Which reminds me of the conversation I had with Eric after I’d given what I’d written to him to read. He didn’t say anything immediately when he gave it back, although that wasn’t necessarily a good sign. Eric’s got human lately, by the way. He’s got a boyfriend. Yup. Boyfriend. He says himself (I told you he’d got human) that it hadn’t ever occurred to him that he was gay. He knew he wasn’t very interested in girls and then just didn’t think about it any more—maybe he was just 100 percent animal oriented—and Smokehill or any place where you’re dealing with tourists all the time is not going to improve your opinion of the human race. Then one day Dan kissed him and (he says) it was like…oh.
He looked at me and I waited for the blast. It’s not like he’s not Eric any more, although the expression on his face was a lot more sardonic and a lot less toxic than it would have been before Dan. I tried not to shuffle my feet.
“Yeah, okay,” Eric said finally. “Fair’s fair. I was pretty much a bastard in those days and I was more of a bastard to you than to most people. But you were…bless your little pointed head, you were such a lightning rod for it.
“I don’t deny anything you’ve said in here”—and he gave my manuscript a flap—“but there is other stuff. Like that your self-absorption was way beyond spectacular long before Lois.” He brooded, continuing to give the big wodge of manuscript little jerky flips. The middle pages were starting to stick out from the rest. I probably wanted to be mesmerized by this because I didn’t want to listen to what he was saying, but I did think about what was going to happen when those middle pages finished slithering out and you know how the harder you grab on to the outside the more of the middle waterfal
ls out. Maybe Eric and I could bond some more over putting them back in order.
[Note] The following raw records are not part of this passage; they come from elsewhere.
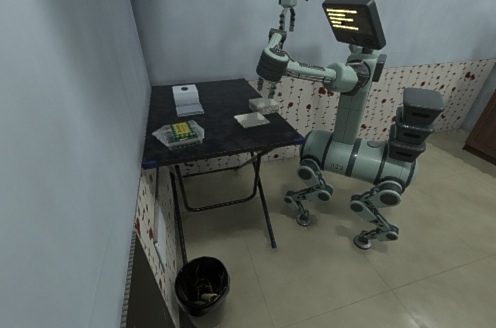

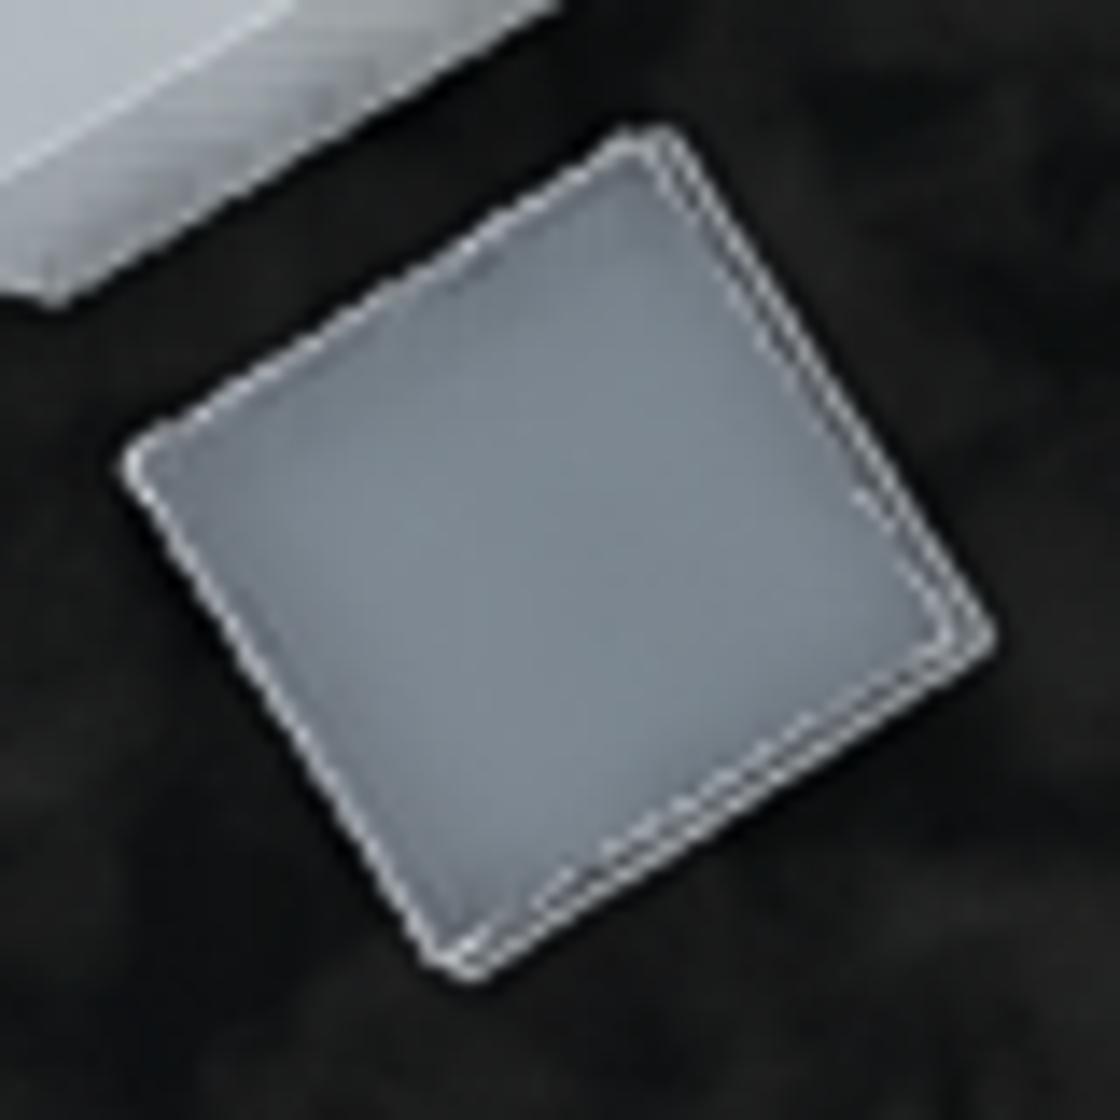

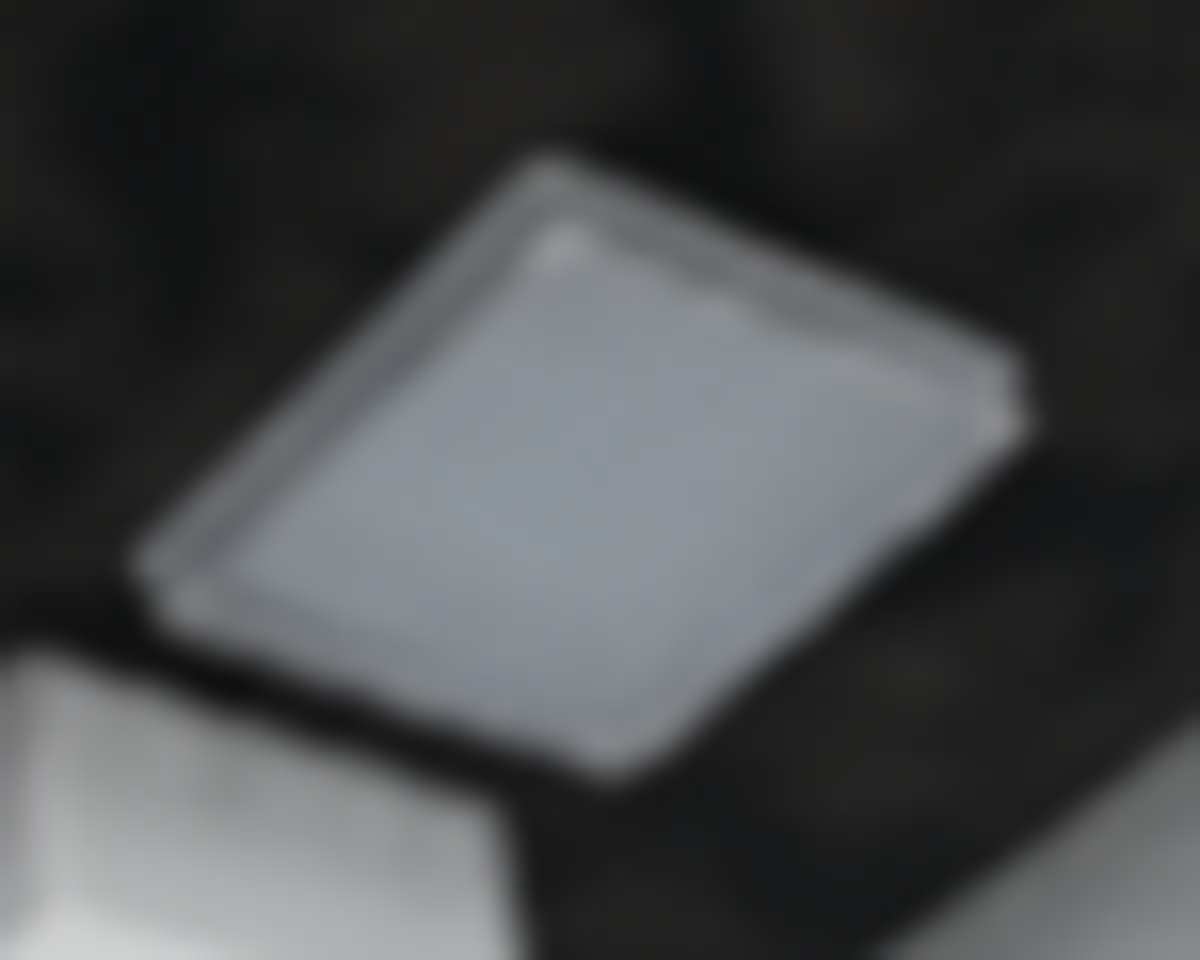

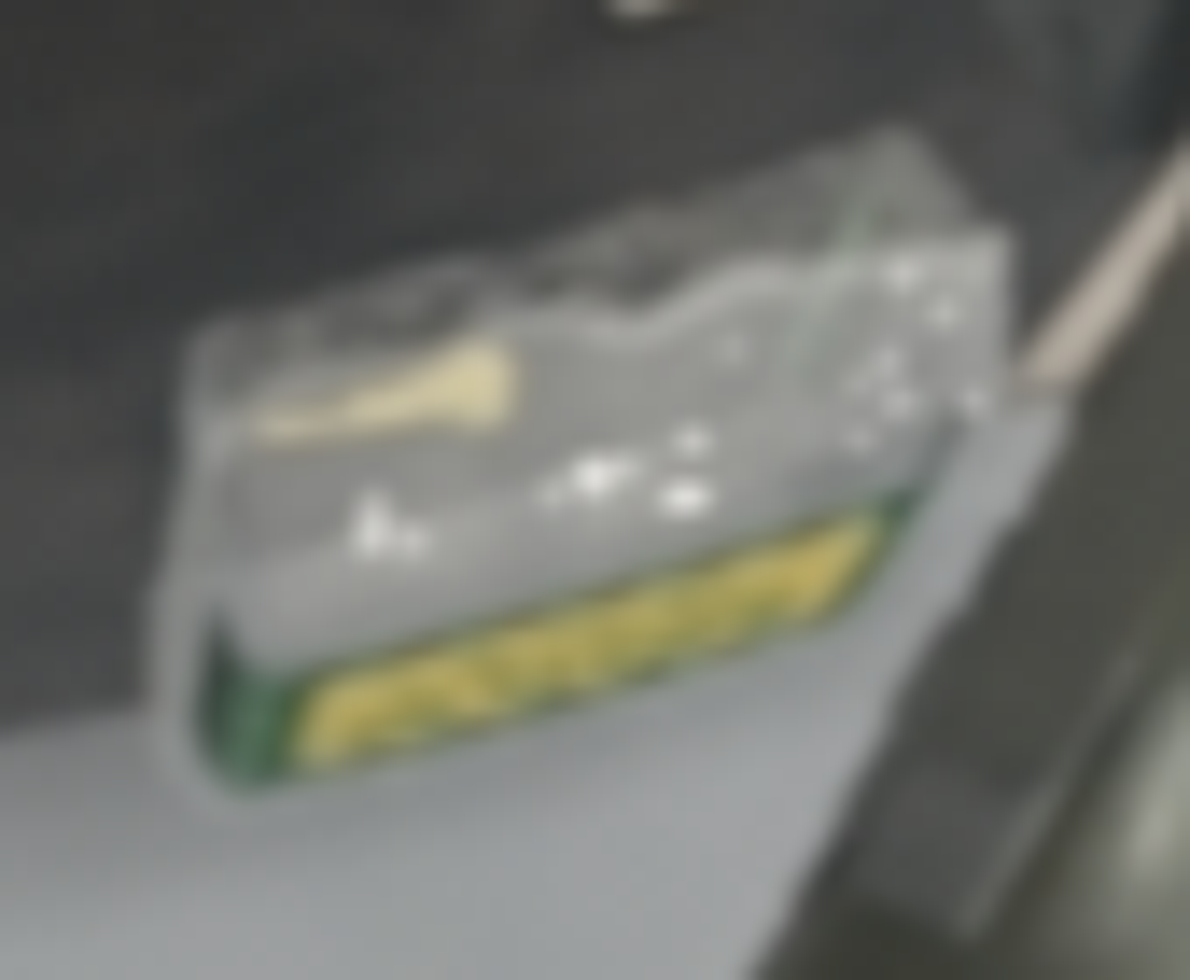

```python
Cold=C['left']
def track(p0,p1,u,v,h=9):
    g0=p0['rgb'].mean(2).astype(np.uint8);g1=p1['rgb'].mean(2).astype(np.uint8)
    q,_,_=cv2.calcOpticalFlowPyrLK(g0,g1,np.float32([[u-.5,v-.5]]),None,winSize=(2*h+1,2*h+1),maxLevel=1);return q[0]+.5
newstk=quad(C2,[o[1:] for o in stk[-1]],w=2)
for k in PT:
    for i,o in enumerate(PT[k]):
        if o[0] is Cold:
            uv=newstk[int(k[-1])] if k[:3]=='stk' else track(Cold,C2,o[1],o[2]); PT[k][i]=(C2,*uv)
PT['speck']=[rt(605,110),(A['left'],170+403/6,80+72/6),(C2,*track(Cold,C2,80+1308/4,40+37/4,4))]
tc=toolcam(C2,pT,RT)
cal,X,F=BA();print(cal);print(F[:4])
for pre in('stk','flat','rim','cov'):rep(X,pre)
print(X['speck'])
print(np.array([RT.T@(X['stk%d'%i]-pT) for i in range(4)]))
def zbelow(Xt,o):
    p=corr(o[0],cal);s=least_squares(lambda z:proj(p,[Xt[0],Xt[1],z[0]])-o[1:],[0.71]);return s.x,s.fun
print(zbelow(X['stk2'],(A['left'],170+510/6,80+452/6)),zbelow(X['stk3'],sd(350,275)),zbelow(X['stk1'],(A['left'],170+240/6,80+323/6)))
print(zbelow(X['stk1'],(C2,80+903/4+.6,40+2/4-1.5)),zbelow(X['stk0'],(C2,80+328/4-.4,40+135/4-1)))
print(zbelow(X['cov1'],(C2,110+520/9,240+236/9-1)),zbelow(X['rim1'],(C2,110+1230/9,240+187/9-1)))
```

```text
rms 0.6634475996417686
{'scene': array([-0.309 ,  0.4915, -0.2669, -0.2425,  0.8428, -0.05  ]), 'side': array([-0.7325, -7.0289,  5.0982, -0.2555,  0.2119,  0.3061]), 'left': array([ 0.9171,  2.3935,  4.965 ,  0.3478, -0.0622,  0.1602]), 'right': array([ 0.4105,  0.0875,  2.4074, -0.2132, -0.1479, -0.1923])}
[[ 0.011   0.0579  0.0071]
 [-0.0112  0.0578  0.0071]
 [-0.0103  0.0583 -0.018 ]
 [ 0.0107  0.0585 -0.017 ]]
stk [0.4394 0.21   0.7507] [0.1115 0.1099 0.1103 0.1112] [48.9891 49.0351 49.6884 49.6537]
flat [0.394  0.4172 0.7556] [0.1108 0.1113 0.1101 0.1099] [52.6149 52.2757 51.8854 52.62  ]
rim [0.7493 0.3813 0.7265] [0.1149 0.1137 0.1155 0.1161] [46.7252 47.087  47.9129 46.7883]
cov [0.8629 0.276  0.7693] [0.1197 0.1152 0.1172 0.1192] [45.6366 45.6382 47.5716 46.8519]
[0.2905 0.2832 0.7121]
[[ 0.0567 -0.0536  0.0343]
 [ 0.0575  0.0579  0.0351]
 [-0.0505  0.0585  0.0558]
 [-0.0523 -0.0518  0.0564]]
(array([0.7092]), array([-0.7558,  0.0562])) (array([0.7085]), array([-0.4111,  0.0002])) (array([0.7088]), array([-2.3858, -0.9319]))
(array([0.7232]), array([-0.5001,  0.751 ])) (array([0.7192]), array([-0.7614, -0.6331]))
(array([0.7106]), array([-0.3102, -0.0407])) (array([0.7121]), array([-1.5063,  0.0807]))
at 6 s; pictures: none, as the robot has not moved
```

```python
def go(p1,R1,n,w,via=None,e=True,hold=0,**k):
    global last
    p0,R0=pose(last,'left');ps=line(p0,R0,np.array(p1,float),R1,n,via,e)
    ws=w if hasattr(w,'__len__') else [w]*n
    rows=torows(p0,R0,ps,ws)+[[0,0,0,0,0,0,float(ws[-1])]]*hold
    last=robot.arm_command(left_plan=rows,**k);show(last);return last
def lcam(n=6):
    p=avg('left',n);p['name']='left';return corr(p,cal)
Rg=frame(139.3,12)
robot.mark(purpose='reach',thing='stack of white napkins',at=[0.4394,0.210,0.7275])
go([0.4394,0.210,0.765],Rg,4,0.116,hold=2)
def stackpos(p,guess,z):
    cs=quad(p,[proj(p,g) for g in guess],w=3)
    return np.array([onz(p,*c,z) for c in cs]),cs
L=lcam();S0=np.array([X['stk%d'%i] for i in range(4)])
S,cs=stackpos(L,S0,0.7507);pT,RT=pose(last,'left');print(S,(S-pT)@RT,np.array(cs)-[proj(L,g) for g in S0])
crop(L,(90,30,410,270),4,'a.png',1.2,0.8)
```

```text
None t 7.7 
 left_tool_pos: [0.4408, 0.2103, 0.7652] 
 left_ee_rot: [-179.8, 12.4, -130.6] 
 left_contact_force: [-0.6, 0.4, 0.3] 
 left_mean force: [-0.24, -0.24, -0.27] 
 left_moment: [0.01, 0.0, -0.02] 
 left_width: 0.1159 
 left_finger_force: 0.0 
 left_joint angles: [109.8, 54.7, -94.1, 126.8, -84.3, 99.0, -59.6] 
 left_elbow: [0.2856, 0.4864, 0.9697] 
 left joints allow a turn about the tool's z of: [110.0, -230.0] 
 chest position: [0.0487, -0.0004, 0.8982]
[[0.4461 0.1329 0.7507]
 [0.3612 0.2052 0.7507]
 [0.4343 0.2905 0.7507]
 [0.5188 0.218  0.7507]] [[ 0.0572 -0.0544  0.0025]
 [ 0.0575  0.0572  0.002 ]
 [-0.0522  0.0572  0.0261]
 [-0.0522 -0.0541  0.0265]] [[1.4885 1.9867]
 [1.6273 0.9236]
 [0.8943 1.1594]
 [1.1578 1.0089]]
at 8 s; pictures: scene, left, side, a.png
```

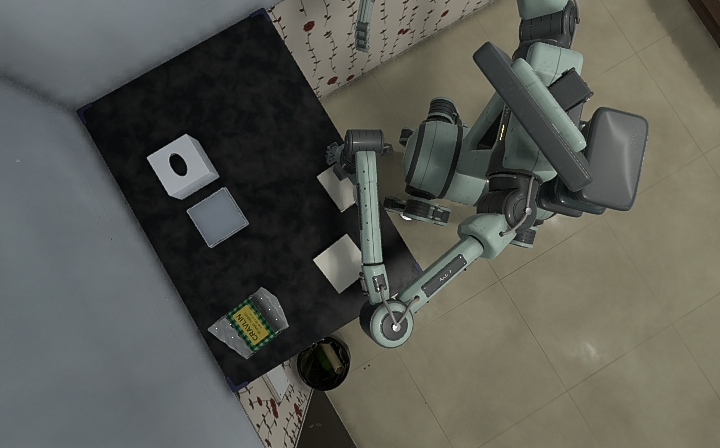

I don’t think so.
“The best thing about you when you were a kid was that dog,” he said. “That was a really nice dog and you did a really good job with him. So there was that in your favor. Outside of that…you were so convinced you were the center of the universe—and the worst thing was you were right. You were the only child of the directors of the Institute, and the directors of the Institute were the rulers of the only universe that mattered. You bled arrogance like a slug leaves a slime trail.”
Eric’s way with words.
“Jake, stop staring at your manuscript and look at me,” he said, testily. That sounded so much like the old Eric I had to smile. I also looked up. He smiled back, sort of, but it was a pretty steely smile. “I was the grown-up, so I admit it was my fault, and my responsibility, and I didn’t do it very well. All right, I did it lousy. And it maybe needed someone like you, someone catastrophically self-absorbed, and someone furthermore who doesn’t have a clue about anything but his own strange little world—have you ever had a McDonald’s hamburger, for chrissake?”
“Once. I didn’t like it.”
Eric snorted one of his laughter-substitute snorts. “Well, come to that, I don’t like McDonald’s food either. But I was twenty-six when I applied for the job here. I’d spent twenty-six years living in cities. Where there are always people everywhere—their noise, their buildings, their garbage—even if you’re out in what passes for the country there’s a permanent light haze at night from the nearest city and you’re still smelling car exhaust. And you can always hear a car on a road somewhere, or your neighbors’ TV through the common wall—and your electricity comes on wires from the power station. It may have taken someone like you to raise Lois—to raise a Lois. Someone far enough out of what passes for normal experience to connect with a dragon. That didn’t make you a joy to have around.”